The determination of the concentration of the unknown in the experiment was done by the use of generated calibration curve of area versus concentration of oligonucleotide A. The calibration curve usually depicts a linear relationship as shown in figure 2.

Figure 2: The standard calibration curve

The peak area of the unknown was then used to determine the unknown concentration based on the calibration curve equation.

From Figure 2 the curve equation is in the form of y=mx+c where y is the area and x is the concentration.
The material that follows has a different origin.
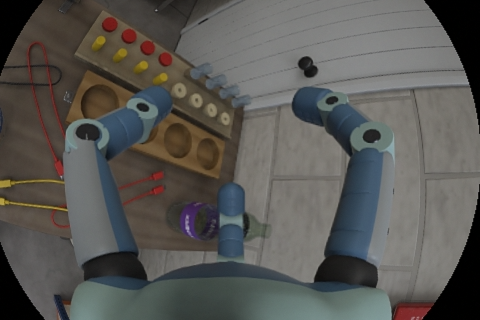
The concentration of the unknown was therefore determined by rearranging the curve equation and substituting for the area of the unknown oligonucleotide. 

Results and discussion

The HPLC analysis of oligonucleotide A of different concentrations and the unknown oligonucleotide yielded chromatograms of varied heights and area at UV wavelength of 260 nm as shown in Table 1. 

Table 1:  The data of area and height and retention time derived from the chromatograms

Concentration μL/mLAreaHeightRetention time (min)

      The peak area obtained from the chromatograph of the known concentrations of oligonucleotides A was used to generate a calibration curve shown in Figure 1.

Figure 3: The calibration curve of peak area of chromatograms of oligonucleotide A against the concentration

The concentration of the unknown oligonucleotide was then calculated based on the equation of the calibration curve as follows:

From the equation of the Figure 3 curve, y= 0.0403x, where y and x is the peak area and concentration of the unknown oligonucleotide.

By rearranging the equation of the calibration curve in Figure 3:

Concentration (x)= Peak area (y)/ gradient (0.0403)

Based on the values of peak area in Table 1:

x= 1.8062/0.0403= 44.819 μL /mL

Therefore, the concentration of the unknown oligonucleotide is 44.819 μL /mL. The results obtained on the concentration falls within the expected range based on the results on the height and area of the various concentration of oligonucleotide A samples. The peak height of oligonucleotide A at a concentration of 25 μL /mL was 6.64 while at concentration 50 the peak height was established to be 24.91 μL /mL. The concentration of the unknown therefore lies between the predicted value of 50 μL /mL and 25 μL /mL as indicated by its peak of height 20. 82. These results support the suggestion that the size of the peak, both in terms of area and height, should be proportional to the concentration of the substance being analyzed (Marini et al., 2011). The use of peak area in the determination of the concentration of the unknown is based on the fact the peak area is less affected by the speed at which the analyte moves through the detector (Hutchinson et al., 2011).

The experiment, has therefore, shown that HPLC can be used to separate and determine the concentration of the unknown analyte. The results obtained in this experiment could have been affected by errors since the coefficient of R obtained from the curve was below 0.996. Some of the errors that might have occurred include the measurement errors and detector non-linearity.


The aim of the experiment, which was to separate and quantify the unknown oligonucleotide was achieved. The concentration of the unknown was determined to be 47.94 μL /mL. Knowledge on how to operate the HPLC device and to interpret its output was also gained. An understanding of the steps involved in the preparation of the calibration solutions and the how to generate and use calibration curve was also gained. It was evident from the experiment that HPLC is a quick and efficient method for separation of a component from a mixture. The method is, therefore, appropriate for use in quantitative separation of oligonucleotides used in biological engineering and industries.